Deux semaines après le déclenchement de l’offensive de l’armée russe en Ukraine, les premières réactions des différentes Églises orthodoxes témoignent d’un isolement du Patriarcat de Moscou qui, jusqu’à présent, n’a pas voulu (pu ?) prendre position contre la guerre. Il s’ensuit qu’en Ukraine, les divisions inter-orthodoxes que la nouvelle Église autocéphale n’avait pas vraiment réussi à surmonter, semblent, du moins à ce stade, s’estomper devant une forme d’union sacrée pour la défense de l’indépendance de l’Ukraine.
Sans surprise, dès l’entrée des troupes russes sur le sol ukrainien, le patriarche Bartholomée de Constantinople a condamné « cette attaque non provoquée de la Russie contre l’Ukraine ». De son côté, le primat de l’Église de Grèce, l’archevêque d’Athènes Jérôme s’est dit « profondément choqué » par « les horreurs de la guerre ». Quant au patriarcat d’Alexandrie, il n’a pas attendu le début de la guerre pour dénoncer une autre « invasion » russe, celle du patriarcat de Moscou qui a créé fin 2021 un exarchat en Afrique destiné à accueillir les prêtres africains opposés à la décision du patriarche Théodore II de reconnaître l’Église autocéphale d’Ukraine…

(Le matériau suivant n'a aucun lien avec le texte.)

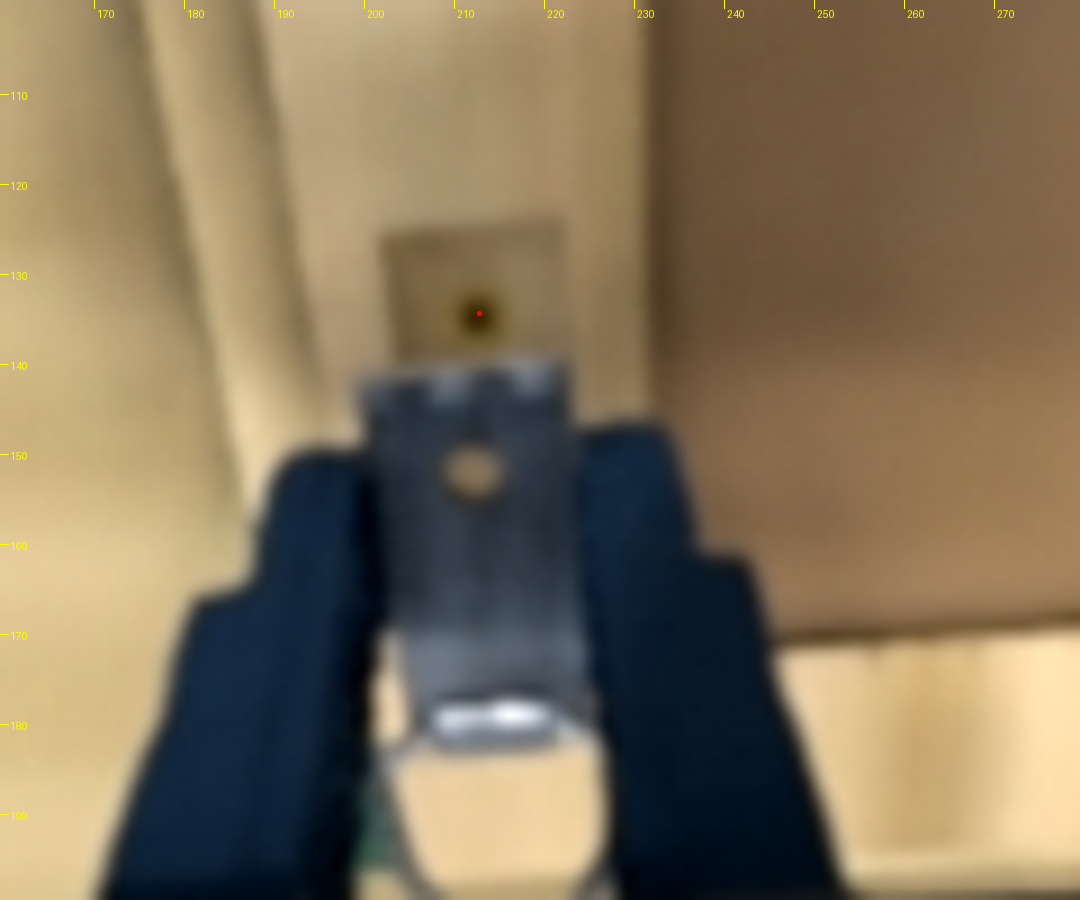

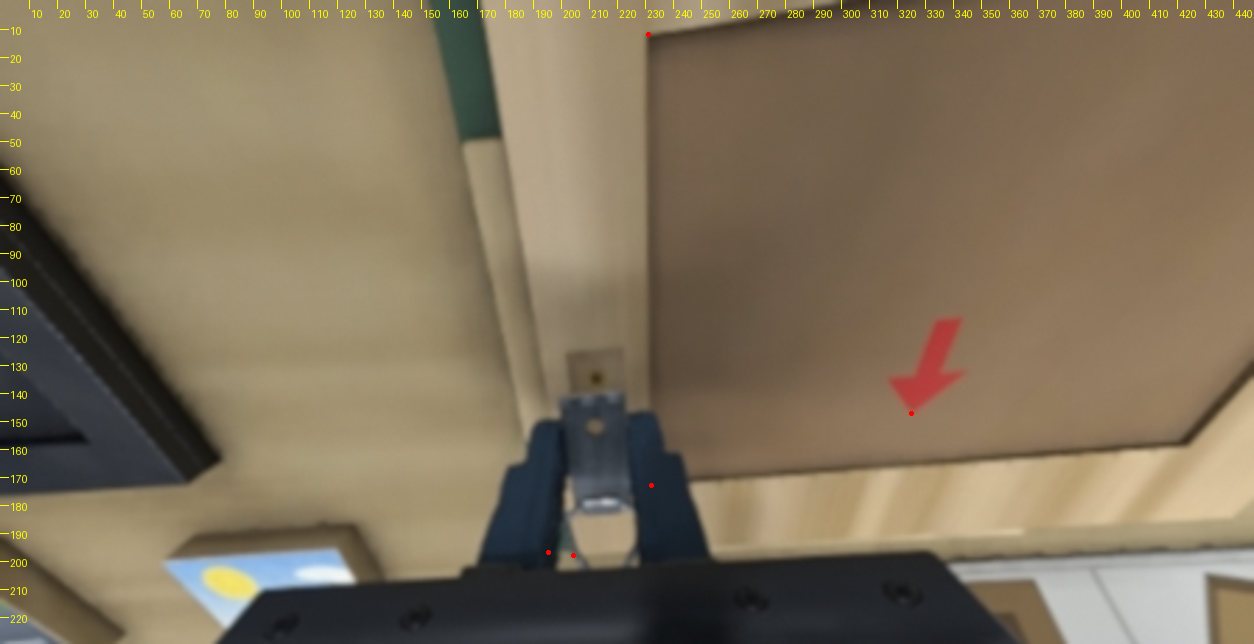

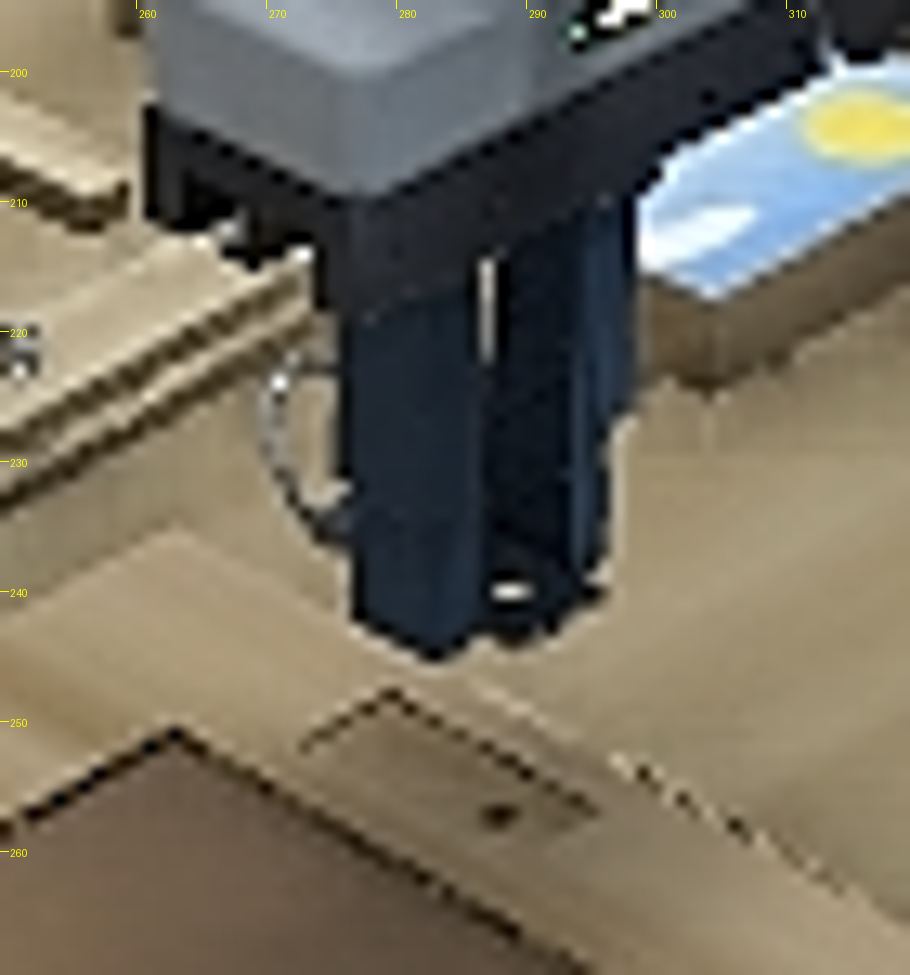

De manière plus significative, certaines Églises, qui s’étaient gardées de prendre nettement position dans le conflit entre Constantinople et Moscou au sujet de l’autocéphalie ukrainienne, condamnent également l’offensive armée russe en Ukraine. C’est le cas en particulier du patriarche Daniel de Roumanie qui a fait part de sa « grande inquiétude » face à la « guerre déclenchée par la Russie contre un État souverain et indépendant ». Si l’Église orthodoxe de Bulgarie, traditionnellement proche de l’Église russe, s’est exprimée plus prudemment par la voix de son primat, le patriarche Néophite, en revanche, le métropolite Nicolas de Plovdiv n’a pas hésité à déclarer que « les fautes de la direction de l’Église orthodoxe russe avaient en partie causé le déclenchement de la guerre », ajoutant que l’Église « ne pouvait pas servir d’instrument pour l’obtention de buts politiques et géopolitiques », avant de tacler le patriarcat de Belgrade : « Nous attendons maintenant que l’Église serbe accorde l’autocéphalie à l’Église de Macédoine »…

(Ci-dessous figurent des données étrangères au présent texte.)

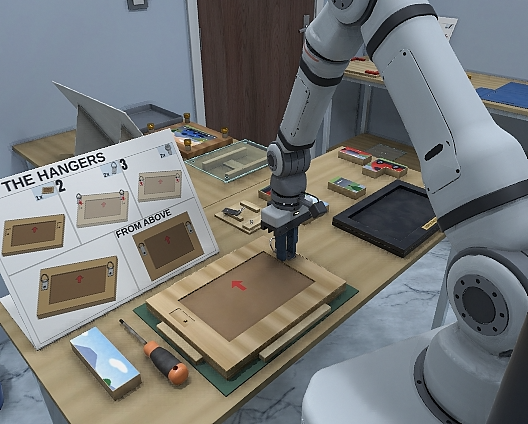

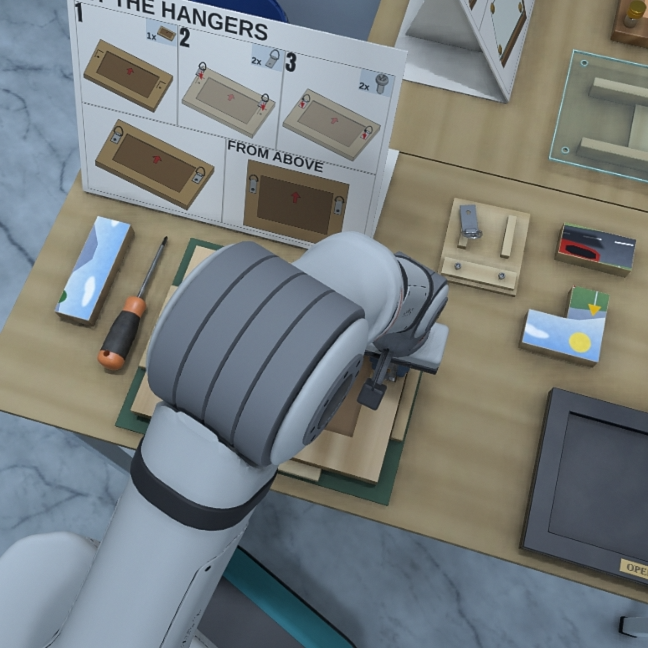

Mais c’est en Ukraine même que le Patriarcat de Moscou est peut-être en train de subir le revers le plus grave. En effet, dès le 24 février, le métropolite Onuphre, chef de l’Église orthodoxe ukrainienne relevant du patriarcat de Moscou (EOU-PM), a déclaré : « De manière très regrettable, la Russie a commencé des actions militaires contre l’Ukraine. […] Défendant la souveraineté et l’intégrité de l’Ukraine, nous nous adressons au Président de la Russie et nous lui demandons de cesser immédiatement la guerre fratricide. » Dans les jours suivants, plusieurs évêques ont donné instruction à leurs prêtres de ne plus commémorer le patriarche Cyrille lors des offices liturgiques. Le patriarcat de Moscou a réagi en indiquant qu’une telle initiative constituait « un schisme dont celui qui le commet répondrait devant Dieu ». Par ailleurs de plus en plus de voix s’élèvent au sein de l’EOU-PM pour que soit amorcé le processus de demande de l’autocéphalie, ce qui ne signifie pas forcément que cette Église soit prête à rejoindre l’EOd’U-PC que la majorité des Églises orthodoxes ne reconnaît toujours pas.
Enfin, comme en témoigne la lettre ouverte au ton très critique adressée le 9 mars par le métropolite Jean de Doubna à Cyrille, l’onde de choc de la guerre en Ukraine risque également de créer de nouvelles perturbations au sein de l’archevêché des Églises orthodoxes de tradition russe en Europe occidentale, déjà fortement ébranlé après sa dissolution par Constantinople fin 2018 et son rattachement, pour une partie de ses paroisses, à Moscou un an plus tard.